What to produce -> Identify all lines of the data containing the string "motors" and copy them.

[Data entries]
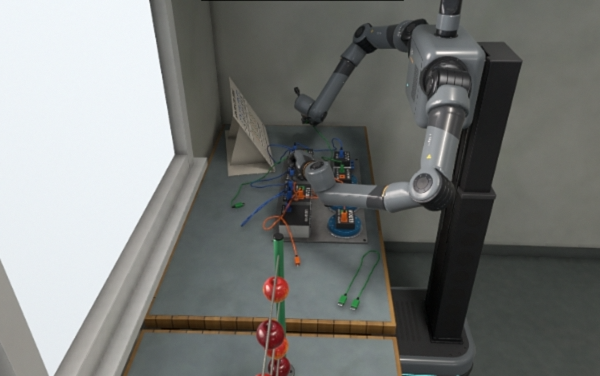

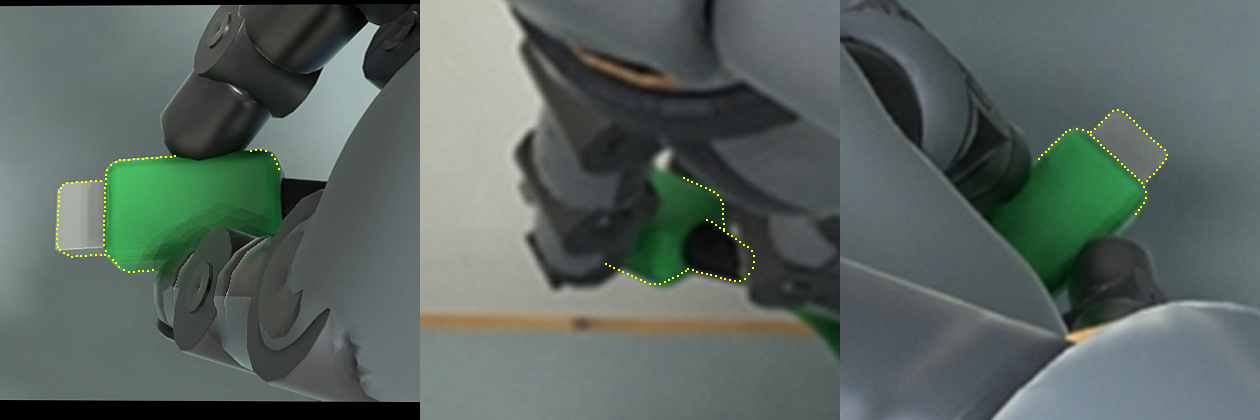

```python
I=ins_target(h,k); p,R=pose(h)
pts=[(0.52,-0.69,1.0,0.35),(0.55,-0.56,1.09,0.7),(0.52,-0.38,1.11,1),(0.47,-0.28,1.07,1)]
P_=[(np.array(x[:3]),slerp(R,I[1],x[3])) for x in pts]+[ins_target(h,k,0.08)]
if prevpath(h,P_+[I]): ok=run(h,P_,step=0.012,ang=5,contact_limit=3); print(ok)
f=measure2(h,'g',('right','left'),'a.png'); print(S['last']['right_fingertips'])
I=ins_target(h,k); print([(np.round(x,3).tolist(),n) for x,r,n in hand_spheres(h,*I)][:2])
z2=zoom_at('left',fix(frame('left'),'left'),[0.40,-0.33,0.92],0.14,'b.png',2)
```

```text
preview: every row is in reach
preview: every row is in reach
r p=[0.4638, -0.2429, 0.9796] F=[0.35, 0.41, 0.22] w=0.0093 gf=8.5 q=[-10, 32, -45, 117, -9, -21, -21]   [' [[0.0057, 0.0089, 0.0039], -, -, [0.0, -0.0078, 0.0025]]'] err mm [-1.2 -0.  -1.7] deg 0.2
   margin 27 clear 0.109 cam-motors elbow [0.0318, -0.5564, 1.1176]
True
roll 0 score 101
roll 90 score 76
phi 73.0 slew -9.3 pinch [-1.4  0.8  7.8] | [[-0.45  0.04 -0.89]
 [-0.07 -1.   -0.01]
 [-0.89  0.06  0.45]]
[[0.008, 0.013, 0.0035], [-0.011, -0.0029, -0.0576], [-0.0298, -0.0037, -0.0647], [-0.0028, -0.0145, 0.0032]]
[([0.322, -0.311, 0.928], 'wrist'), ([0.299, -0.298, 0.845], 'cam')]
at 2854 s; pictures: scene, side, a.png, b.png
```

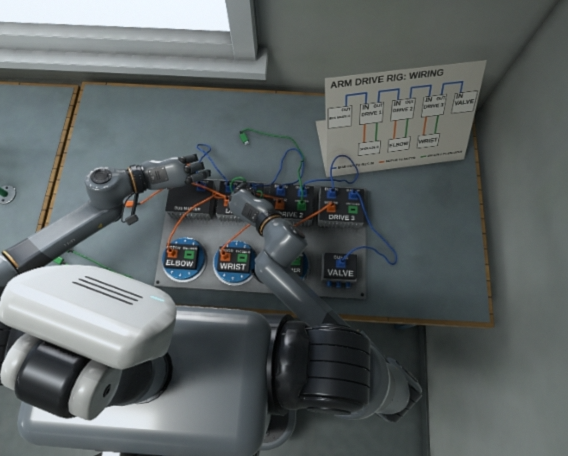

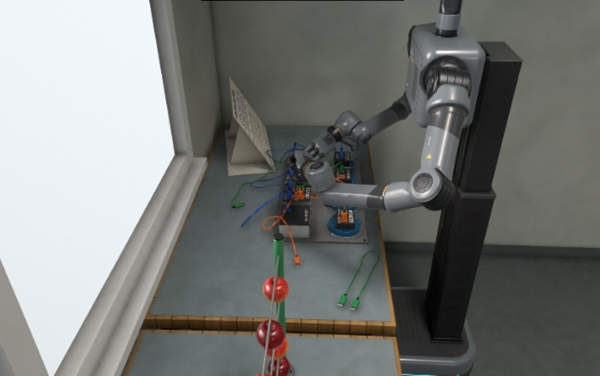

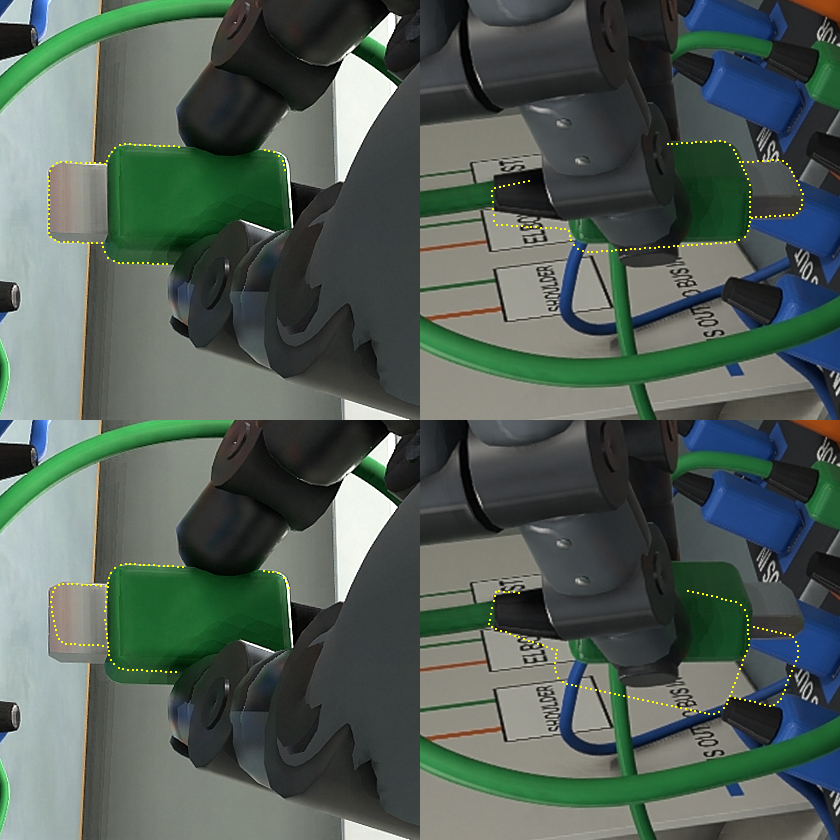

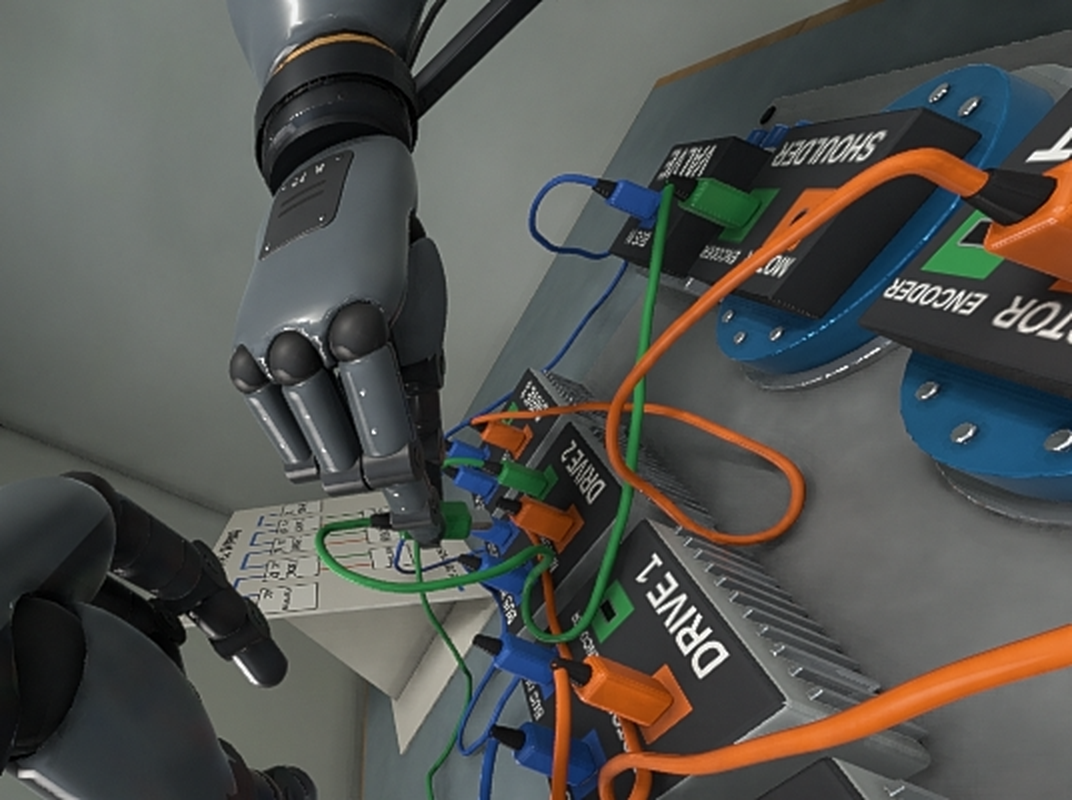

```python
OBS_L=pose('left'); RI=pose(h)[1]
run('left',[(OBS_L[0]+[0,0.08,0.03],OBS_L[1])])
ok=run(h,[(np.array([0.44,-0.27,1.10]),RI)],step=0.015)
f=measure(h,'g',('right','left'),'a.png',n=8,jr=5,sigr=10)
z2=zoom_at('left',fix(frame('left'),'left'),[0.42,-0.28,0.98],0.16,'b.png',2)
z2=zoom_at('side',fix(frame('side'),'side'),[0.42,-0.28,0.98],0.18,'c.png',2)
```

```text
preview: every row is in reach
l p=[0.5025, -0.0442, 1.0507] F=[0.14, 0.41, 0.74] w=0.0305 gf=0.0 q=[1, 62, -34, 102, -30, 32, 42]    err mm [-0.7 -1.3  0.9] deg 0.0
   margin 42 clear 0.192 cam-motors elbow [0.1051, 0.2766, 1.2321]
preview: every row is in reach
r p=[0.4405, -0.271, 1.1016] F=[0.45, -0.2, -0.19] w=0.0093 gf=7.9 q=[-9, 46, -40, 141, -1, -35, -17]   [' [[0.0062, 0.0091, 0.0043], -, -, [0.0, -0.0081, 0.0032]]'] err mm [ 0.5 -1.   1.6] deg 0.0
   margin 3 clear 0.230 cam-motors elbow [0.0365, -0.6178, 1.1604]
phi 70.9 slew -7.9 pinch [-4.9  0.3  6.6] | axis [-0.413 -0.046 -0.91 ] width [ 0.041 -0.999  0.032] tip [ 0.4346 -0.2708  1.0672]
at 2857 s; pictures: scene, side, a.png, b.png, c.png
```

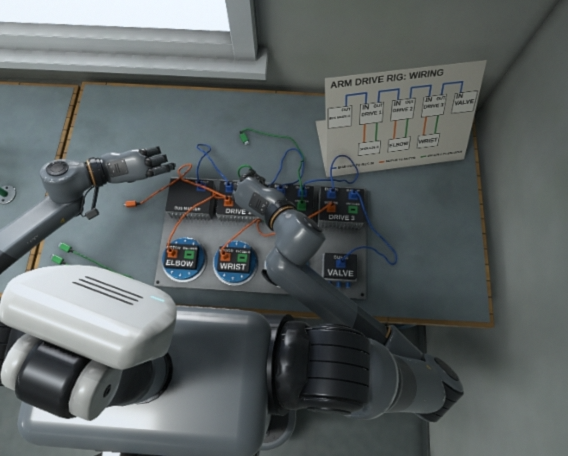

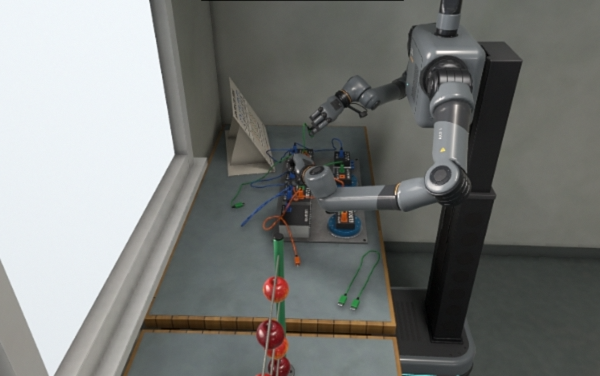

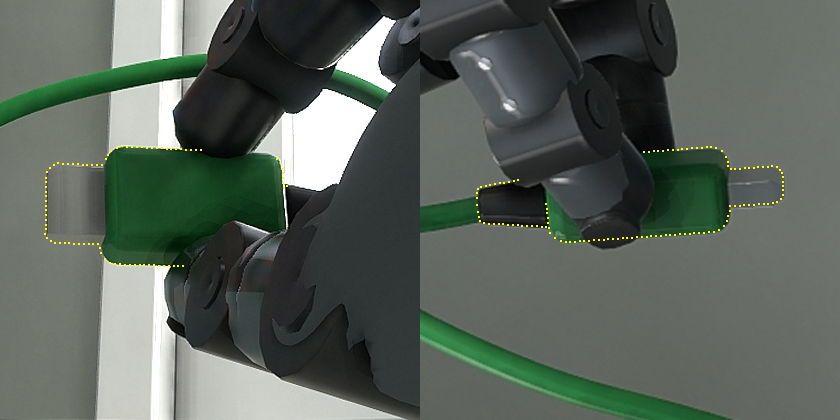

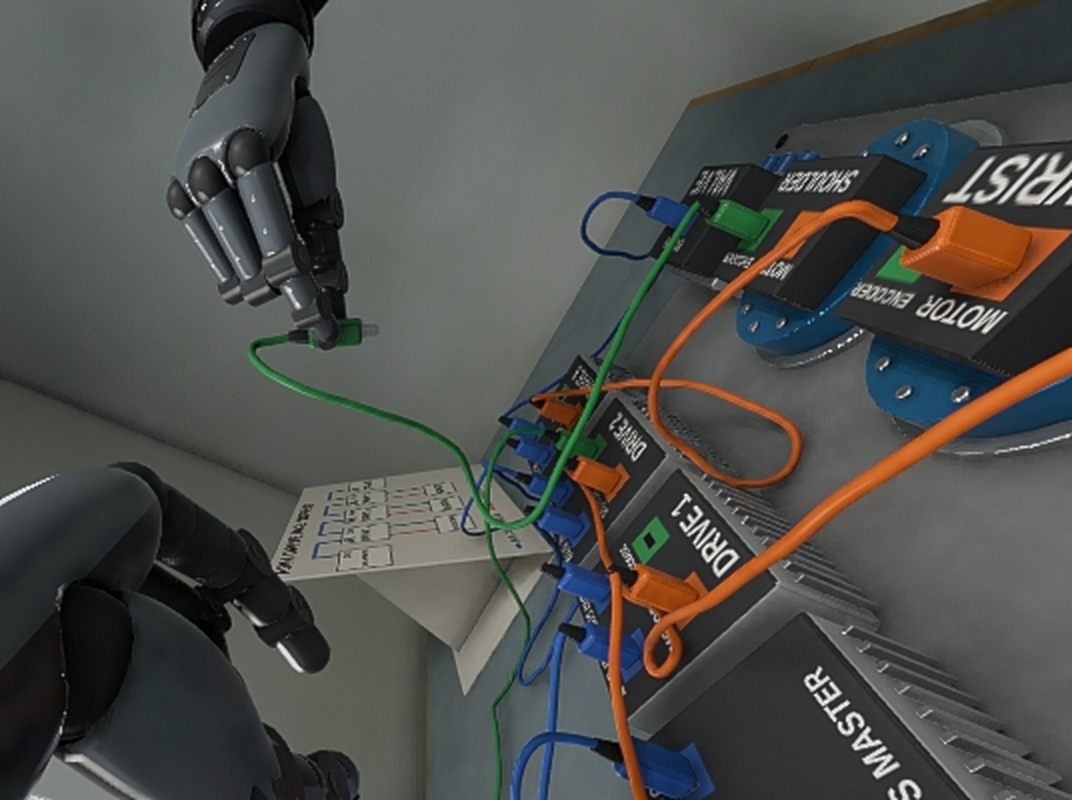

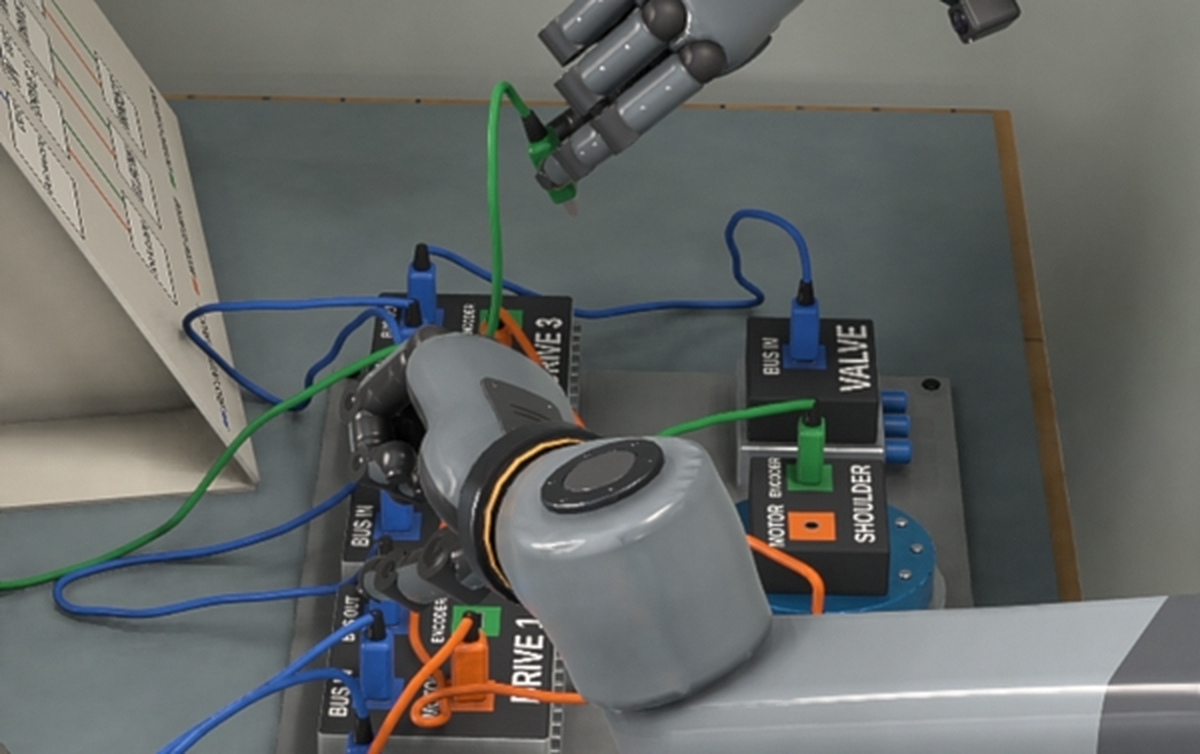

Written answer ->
   margin 27 clear 0.109 cam-motors elbow [0.0318, -0.5564, 1.1176]
   margin 42 clear 0.192 cam-motors elbow [0.1051, 0.2766, 1.2321]
   margin 3 clear 0.230 cam-motors elbow [0.0365, -0.6178, 1.1604]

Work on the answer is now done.